Categories: Pregnancy & birth, Eating & nutrition

At the same time all the controversy was heating up in Vermont with the mother who was told to cover up her breastfeeding child with a blanket or get off a Delta Airlines flight, another mother in Texas was told she couldn't breastfeed her baby at a movie theater unless she covered up with a blanket. Kimberly Barthollemew, a mother in Seguin, Texas had taken her 5-month old to see Flushed Away at the King Rancher Theater, and was asked to stop breastfeeding her kid in the ticket line and in the lobby. Barthollemew claims she was approached by an employee who told her she couldn't nurse inside the theater. She asked for a refund for her tickets, then told the theater it was violating state law, which says a mother is entitled to breastfeed in any location. The theater's manager, Rick Uhlhorn, had this to say in reply: "To me, you can breast feed any place, that's fine. They thought she should use more modesty doing that." He claimed Barthollemew was making a scene, and offending other customers and their children by not covering up. "One of the concession girls asked her to cover up with a blanket because customers were complaining," he said. Barthollemew responded, "I don't feel my baby should have to have his dinner under a hot blanket if the owner's not willing to do the same."

Questions: why did this mom think it was acceptable to take a 5-month-old to a movie theater (unless this was one of those mommy-and-me screenings)? Was her whole boob hanging out? Had she read the story about the mother in Vermont and gone to the theater to try to make some kind of point or get on the news herself?

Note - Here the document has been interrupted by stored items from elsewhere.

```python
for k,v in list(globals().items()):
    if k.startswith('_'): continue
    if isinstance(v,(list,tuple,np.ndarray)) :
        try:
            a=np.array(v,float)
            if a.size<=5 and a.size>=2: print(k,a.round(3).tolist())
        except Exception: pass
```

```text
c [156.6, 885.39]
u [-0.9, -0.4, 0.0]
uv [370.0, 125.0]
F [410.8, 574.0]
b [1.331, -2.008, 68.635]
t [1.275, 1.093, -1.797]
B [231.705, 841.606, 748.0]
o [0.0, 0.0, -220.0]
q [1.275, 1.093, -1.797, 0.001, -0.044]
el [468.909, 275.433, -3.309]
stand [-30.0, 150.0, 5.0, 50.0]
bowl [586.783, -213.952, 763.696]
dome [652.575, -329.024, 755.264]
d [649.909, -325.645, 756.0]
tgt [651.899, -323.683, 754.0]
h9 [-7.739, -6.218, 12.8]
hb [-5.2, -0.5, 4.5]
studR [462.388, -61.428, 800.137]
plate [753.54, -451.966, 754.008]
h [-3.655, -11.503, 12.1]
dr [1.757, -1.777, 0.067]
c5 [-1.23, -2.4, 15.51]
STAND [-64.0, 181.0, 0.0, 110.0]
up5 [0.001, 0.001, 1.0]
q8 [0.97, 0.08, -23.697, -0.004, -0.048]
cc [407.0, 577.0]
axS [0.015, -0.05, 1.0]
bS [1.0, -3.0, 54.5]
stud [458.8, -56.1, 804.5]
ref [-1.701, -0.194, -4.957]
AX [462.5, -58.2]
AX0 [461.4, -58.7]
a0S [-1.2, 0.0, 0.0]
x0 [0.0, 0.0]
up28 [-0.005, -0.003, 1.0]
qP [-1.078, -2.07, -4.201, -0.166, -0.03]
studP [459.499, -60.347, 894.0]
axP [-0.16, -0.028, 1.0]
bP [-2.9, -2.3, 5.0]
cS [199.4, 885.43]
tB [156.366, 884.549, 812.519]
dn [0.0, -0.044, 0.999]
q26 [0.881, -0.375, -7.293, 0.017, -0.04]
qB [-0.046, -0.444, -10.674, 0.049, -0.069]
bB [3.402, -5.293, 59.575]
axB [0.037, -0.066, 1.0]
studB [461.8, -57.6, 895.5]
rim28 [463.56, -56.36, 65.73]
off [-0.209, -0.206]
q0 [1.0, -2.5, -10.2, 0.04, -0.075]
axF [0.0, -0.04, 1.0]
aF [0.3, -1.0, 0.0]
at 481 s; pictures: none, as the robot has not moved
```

I'm going to play the devil's advocate here and ask if some breastfeeding mothers/ lactivists sometimes feel the need to "make a point" by breastfeeding in a way that will make the squeamish douchebags uncomfortable, just so they can express their indignation and make a scene, kind of a "it's great, we lactate, get used to it," kind of thing? I'm not saying that's what Barthollemew did, but if it were, do even the most breastfeeding-positive people need to support such antics? In my opinion, that kind of behavior hurts the cause. Common sense and moderation will always win, and discretion, when possible, never hurts.